What are the differences? Well, this is something I’m going to cover in a lot more detail in a future video all about Atari controllers, but basically it’s constructed very differently internally - this was simplified to make the later CX-40 cheaper to produce. It uses a different system of dome contacts which made it a lot more clicky and tactile but actually slightly lower effort. Externally it doesn’t have the “top” text to show which side is the top - I guess people struggled with this and so Atari decided to add it - and originally this would have had a hexagonal metal disc in the top of the stick with an Atari logo on it. Unfortunately these weren’t stuck on very well and - like most of them - this is long gone in my case. Also the rubber boot on mine was really badly chewed up so this is a modern aftermarket replacement.

Just another few examples of some cool first party Atari controllers - here’s the kid’s controller from 1983, which was designed to be used with a range of Sesame Street games on the 2600 but is essentially a slightly friendlier looking Star Raiders keypad, so it also works with anything that supports those. I particularly like the look of this Space Age Joystick from the same year, and there’s the Track and Field controller from 1984 - which is hopefully pretty self explanatory.

Oh, and there’s also this arcade sti- hang on a second!

Moving on to the 5200 console from 1982. This console famously had notoriously bad controllers as standard, but thankfully Atari decided to rectify this by releasing a rather excellent trackball, giving us perhaps the best home version of Missile Command there is.
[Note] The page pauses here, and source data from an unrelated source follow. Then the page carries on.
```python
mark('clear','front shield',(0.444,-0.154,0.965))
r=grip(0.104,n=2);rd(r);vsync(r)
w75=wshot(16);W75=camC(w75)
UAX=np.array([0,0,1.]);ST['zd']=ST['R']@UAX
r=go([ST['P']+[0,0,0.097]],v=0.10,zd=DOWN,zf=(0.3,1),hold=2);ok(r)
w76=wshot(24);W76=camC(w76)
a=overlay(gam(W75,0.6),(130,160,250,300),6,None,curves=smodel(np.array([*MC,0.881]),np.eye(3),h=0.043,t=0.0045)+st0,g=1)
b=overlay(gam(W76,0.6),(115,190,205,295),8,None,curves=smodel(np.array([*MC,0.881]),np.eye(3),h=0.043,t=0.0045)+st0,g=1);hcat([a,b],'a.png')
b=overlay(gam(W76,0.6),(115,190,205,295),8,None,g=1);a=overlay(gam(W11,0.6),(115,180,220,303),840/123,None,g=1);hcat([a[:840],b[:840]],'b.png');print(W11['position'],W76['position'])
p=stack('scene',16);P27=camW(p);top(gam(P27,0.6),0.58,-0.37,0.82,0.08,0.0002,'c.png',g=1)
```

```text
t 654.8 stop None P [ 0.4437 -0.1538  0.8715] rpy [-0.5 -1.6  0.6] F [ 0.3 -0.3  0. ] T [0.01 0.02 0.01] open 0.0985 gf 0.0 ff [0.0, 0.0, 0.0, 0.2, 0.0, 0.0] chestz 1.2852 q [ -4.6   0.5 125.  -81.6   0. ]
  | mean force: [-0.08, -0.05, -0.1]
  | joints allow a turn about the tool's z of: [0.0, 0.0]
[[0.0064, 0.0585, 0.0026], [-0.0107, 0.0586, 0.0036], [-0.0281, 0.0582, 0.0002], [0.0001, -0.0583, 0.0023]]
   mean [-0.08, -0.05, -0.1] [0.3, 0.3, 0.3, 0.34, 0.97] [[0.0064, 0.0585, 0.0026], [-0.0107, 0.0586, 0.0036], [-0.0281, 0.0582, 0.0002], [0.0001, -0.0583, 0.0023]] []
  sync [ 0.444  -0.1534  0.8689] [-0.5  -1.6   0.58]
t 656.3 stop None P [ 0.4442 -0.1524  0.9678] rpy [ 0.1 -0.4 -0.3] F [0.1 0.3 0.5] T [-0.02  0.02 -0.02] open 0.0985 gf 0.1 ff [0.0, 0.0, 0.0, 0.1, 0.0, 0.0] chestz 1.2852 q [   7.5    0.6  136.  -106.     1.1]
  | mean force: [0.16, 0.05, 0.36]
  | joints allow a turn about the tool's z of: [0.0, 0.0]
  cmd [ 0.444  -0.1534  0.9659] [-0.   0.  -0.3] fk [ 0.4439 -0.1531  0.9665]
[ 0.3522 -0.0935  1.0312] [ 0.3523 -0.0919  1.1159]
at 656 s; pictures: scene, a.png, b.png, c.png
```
This is easily the rarest Atari controller that I own - it’s called the Power Pad and was designed for use with the STE, the expanded version of the Atari ST released in 1989, and Atari wanted this and its enhanced 15 pin controller port to become a new standard to replace the 9-pin port that they’d been using since 1977. From what I can find online allegedly only 10,000 or so of these were ever produced, and not many games actually supported it at the time.

This design was used for the cancelled Panther console from 1988, and the Atari Jaguar of course, with a “Pro” version that included 3 more action buttons and two shoulder buttons coming along later. The enhanced controller port was also included in Atari’s swansong home computer, the Falcon030, released in 1992.

Finally, there’s this rather cool grey version of the CX-40 joystick, and the XG-1 light gun, which were bundled with the XE Game System in 1987.

So let’s take a look at that system now, as it’s number 2 on my list. With the VCS - or 2600 if you prefer - getting very long in the tooth, the 5200 being cancelled almost as soon as it was on store shelves, and the 7800 finally releasing after long delays thanks to a change of ownership at Atari, 1987 finally saw the release of the console slash home computer hybrid known as the XE Game System - or XEGS for short.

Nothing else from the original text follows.